Обнадежил Терентий Евдокима и одновременно напугал, что претендент на руку Анисьи уже есть, медлить было нельзя. Пришел он в лавку и думал, как к отцу подступиться с разговором о сватовстве, но отец был чем-то расстроен, поэтому Евдоким так и не решился в этот день сказать. Думал, что отец ответит: «Чего лезти своей еще несмышленой головой, мне решать», – так обычно говаривал отец, когда он что-то не по его мысли предлагал сделать. К концу лета Евдоким все-таки собрался и рассказал отцу о девушке Анисии из Лыскова. Отец, к удивлению Евдокима, отнесся с пониманием: не ругал, но предложил подобрать другую невесту из своих, родителей которой он знал лично. Называл даже имена: у купца Поликарпа младшая дочка Алевтина на выросте, подожди год-другой, красавицей будет. А не терпится, так вон у бортника Фоки дочь Варвара на выданье. Евдоким дулся на слова подобрать ему другую невесту, отец видел обиду сына и тоже дулся, но не ругался.

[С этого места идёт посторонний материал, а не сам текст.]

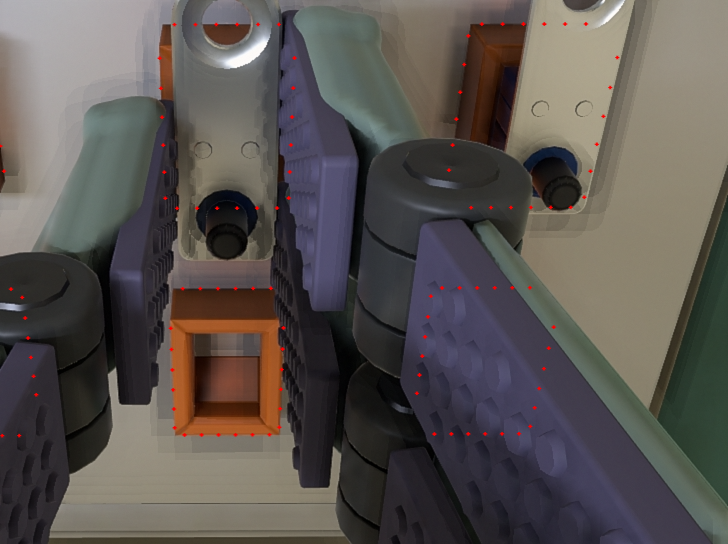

Давняя мечта была у купца Тихона: поставить свой дом в поселении возле Макариевского монастыря, чтобы не по чужим людям снимать угол на время торжища, а у себя дома жить. Если поднять высокий дом, низ под лавку приспособить, то можно не только во время ярмарки торговать, а круглый год, и если в паводок нижний этаж затопит, товар наверх поднял и жди, когда вода уйдет. Тихон тешил себя такой надеждой, даже землю присмотрел и предварительно обсудил с кем нужно о стоимости. Ждал, вот сын подрастет, женить его и отделить. Казалось, вот и пришло такое время, да не все так в жизни бывает, как себе наметишь. Времена наступили тревожные, раньше была благодать, вся Русь одной православной веры, а после Никоновых новшеств в церковном обряде раскололся русский народ. Поначалу большая часть народа продолжала почитать старое благочестие в православии, а за последние годы усилилось давление властей, от всех требовали принимать новые книги, троеперстием себя осенять, а кто упорствовать будет, тех грозились батогами бить, в цепи заковывать и в далекие земли ссылать. Пришлось многим уступить и новшества Никоновы принять. Поэтому Тихон не знал, новизны или старины в православной вере отец Анисьи будет придерживаться. Кто уже определился, а кто еще в раздумьях находился, у какого попа молодым придется венчаться?

Не подавалась душа Тихона новые церковные реформы принять, знал он от людей честных, а на ярмарке много и грамотных людей собиралось, да и в Макарьеве шептались, что эти новшества Никон от пришлых с киевщины монахов перенял. Главное, чего не могли понять Тихон с Евдокимом, да многие другие в их окружении люди, зачем менять православную традицию своих отцов и дедов по учению каких-то пришлых чужеземных монахов, которые сами давно живут под ляхами, а те латины. После этого останется ли в новом обряде святость отеческая, если по старым православным обрядам жили и двуперстием себя осеняли все святые и праведники земли русской, сам преподобный Макарий, основатель монастыря, возле стен которого они кормятся. Хоть и нет уж тех бревенчатых стен монастырских, их монголы сожгли, ныне каменные стоят, но все одно именем Макария называются.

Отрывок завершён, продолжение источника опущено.